Regierung kürzt Sozialprogramme: Drastisches Sparen in Irland
Irlands Regierung will 15 Milliarden Euro in den nächsten vier Jahren einsparen. Gestemmt werden soll das auf dem Rücken der Arbeitslosen und Sozialhilfeempfänger.
DUBLIN taz | Irlands Arbeitslose müssen das Zocken der Bankiers finanzieren. Die Regierung in Dublin kürzt den Sozialetat in den nächsten vier Jahren um 2,8 Milliarden Euro. Das sind knapp 15 Prozent des Sozialbudgets. Allerdings müssen die Sozialhilfeempfänger ihren Lebensstandard nicht sofort herunterschrauben: 2011 werden erst 800 Millionen gestrichen.

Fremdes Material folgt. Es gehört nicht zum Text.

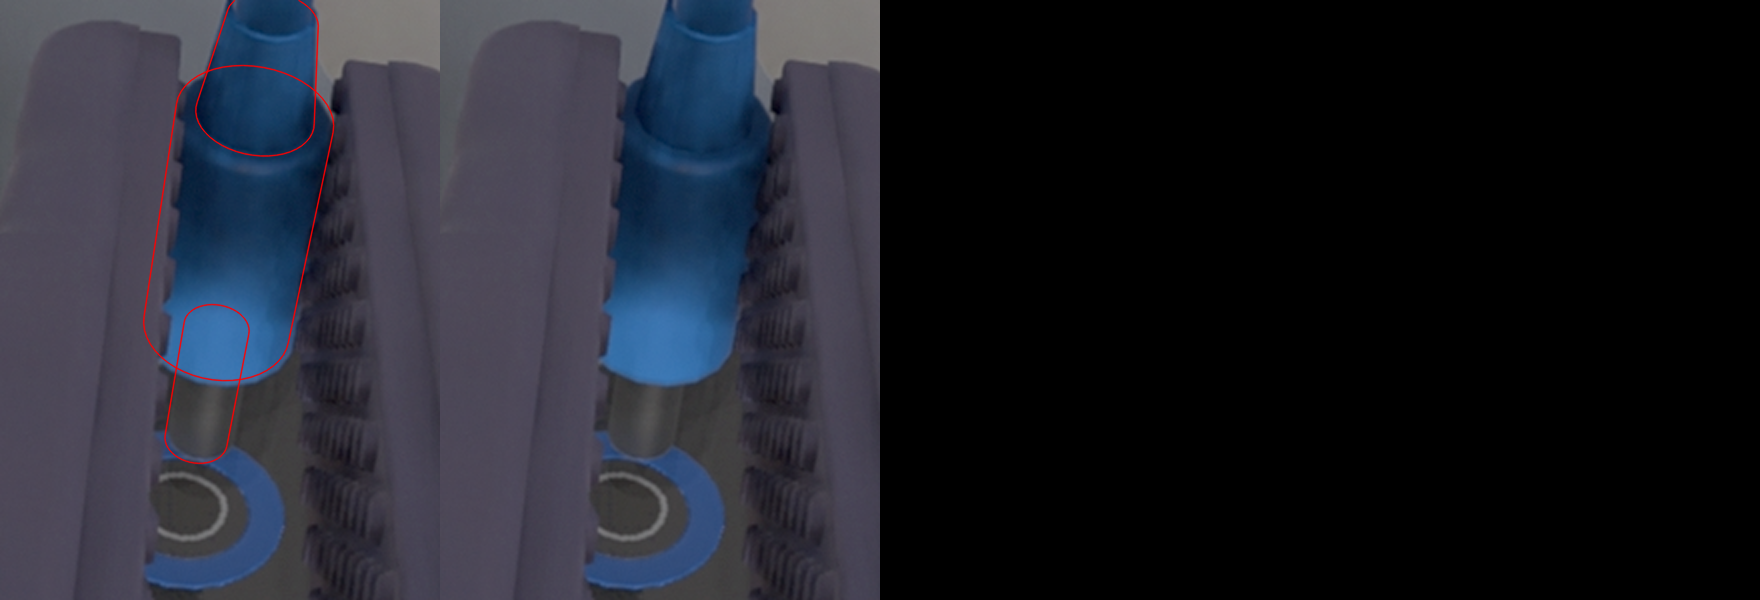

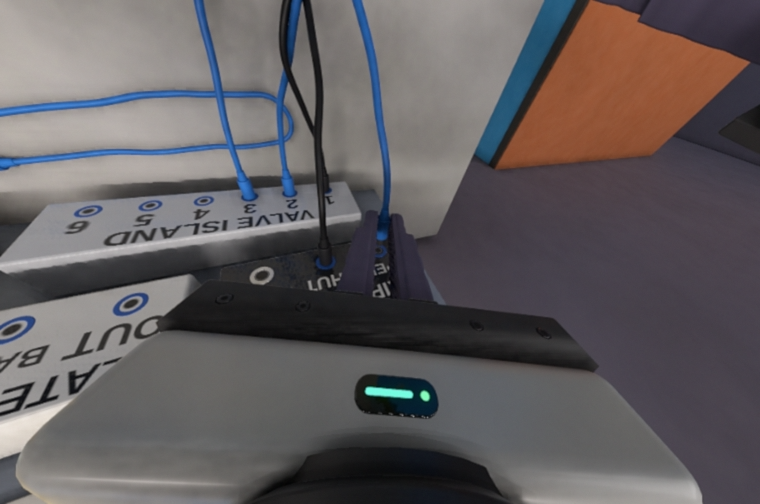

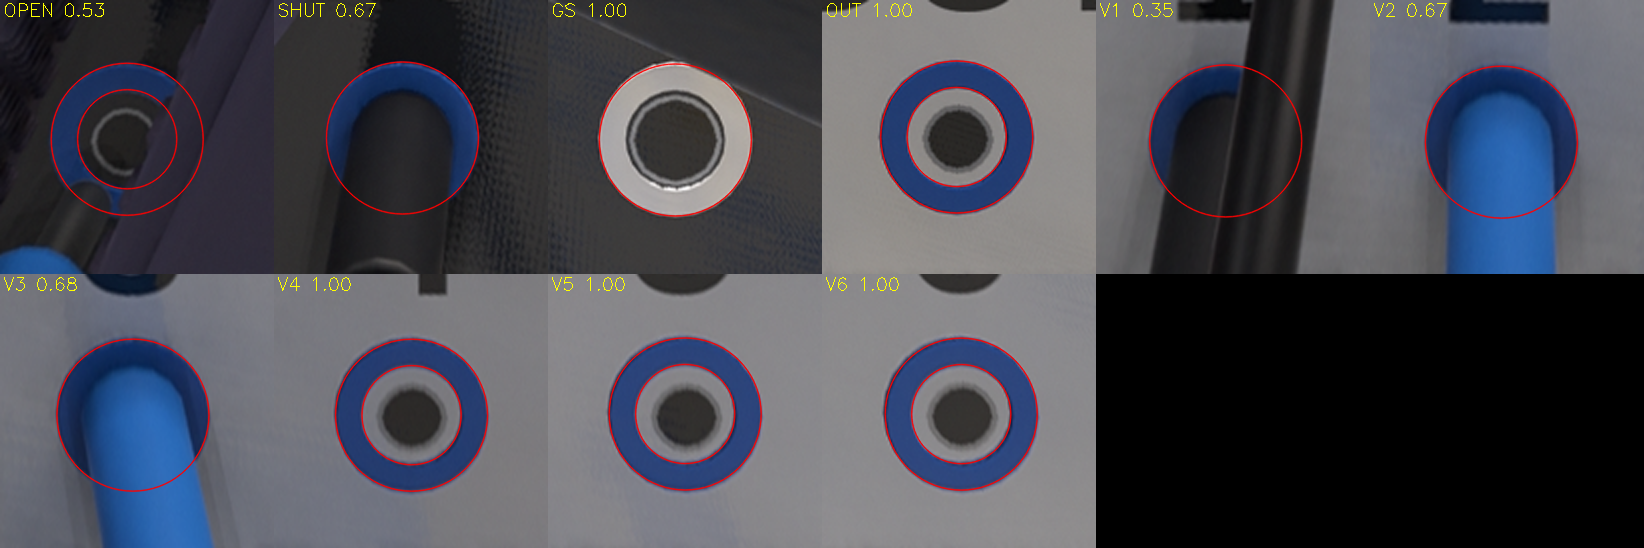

Die Kürzungen sind Teil des 160 Seiten starken Vierjahresplans, den die Regierung gestern vorstellte. Bis 2014 sollen 15 Milliarden Euro eingespart werden, 2011 allein 6 Milliarden. Binnen vier Jahren will man die Neuverschuldung auf 3 Prozent des Bruttoinlandsprodukts senken. Zurzeit liegt sie bei mehr als dem Zehnfachen.

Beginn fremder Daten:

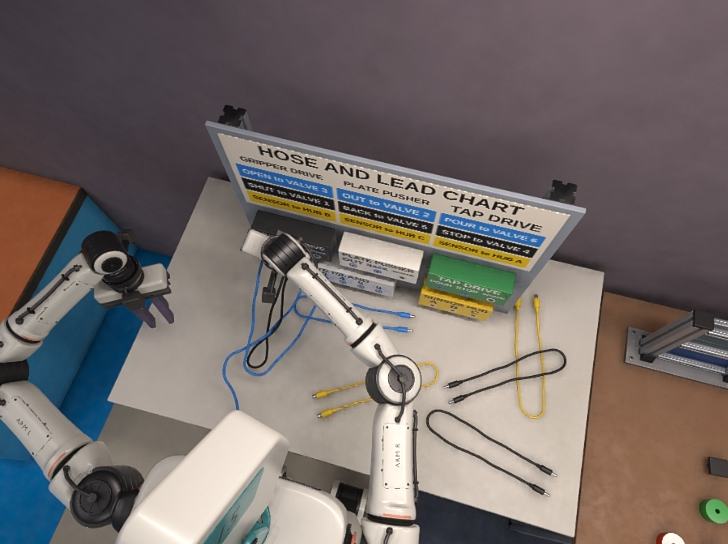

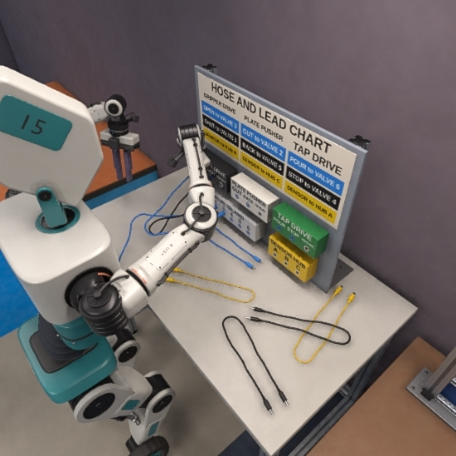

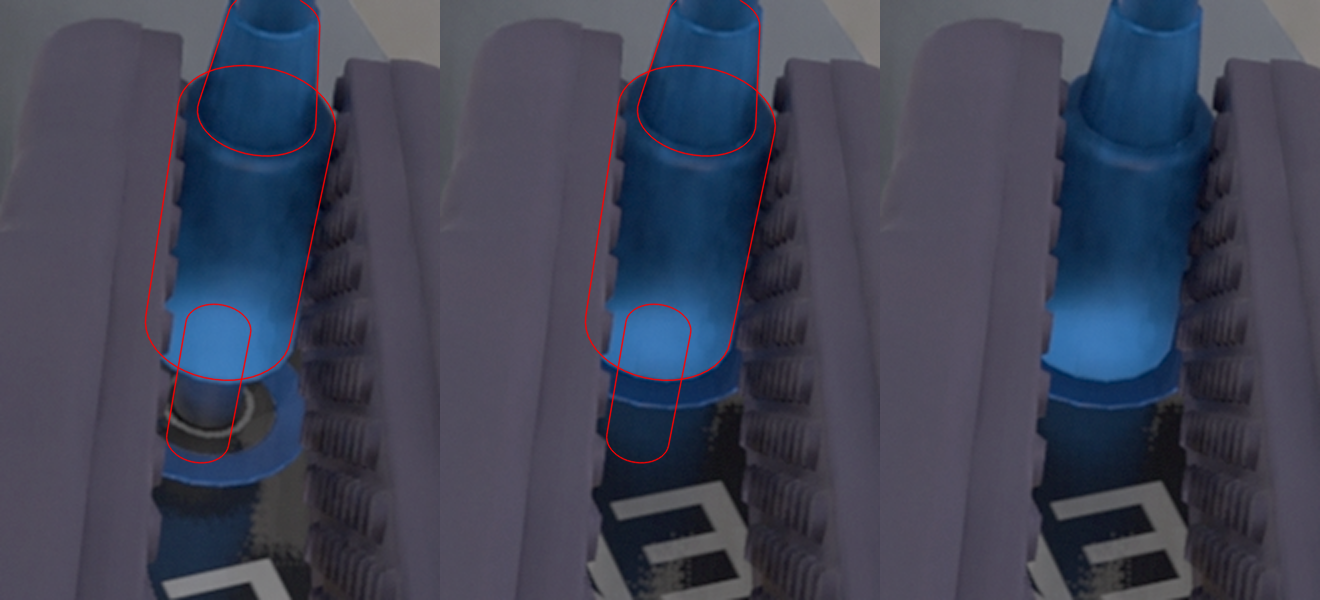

Die Kürzungen im Sozialbereich sind nicht die einzigen. Da im öffentlichen Dienst knapp 25.000 Stellen gestrichen werden, wird es so bald keine neuen Beamten geben. Die Qualität der Dienstleistungen werde dadurch aber nicht beeinträchtigt, sagte Finanzminister Brian Lenihan.
Durch eine Erhöhung der Einkommensteuer sollen 1,9 Milliarden zusätzlich in die Staatskasse fließen. Die Mehrwertsteuer steigt 2012 von derzeit 21 auf 22 Prozent, im Jahr darauf wird sie um 1 weiteres Prozent erhöht. Darüber hinaus wird eine Immobiliensteuer eingeführt.
Jahrelang hatte die Regierung ihren Haushalt durch die Steuer beim Immobilenverkauf finanziert. Da keine Häuser mehr verkauft werden, besteuert man sie eben erneut. Die Studiengebühren werden ebenfalls angehoben, 2014 werden Wassergebühren eingeführt. Viele Steuererleichterungen werden gestrichen.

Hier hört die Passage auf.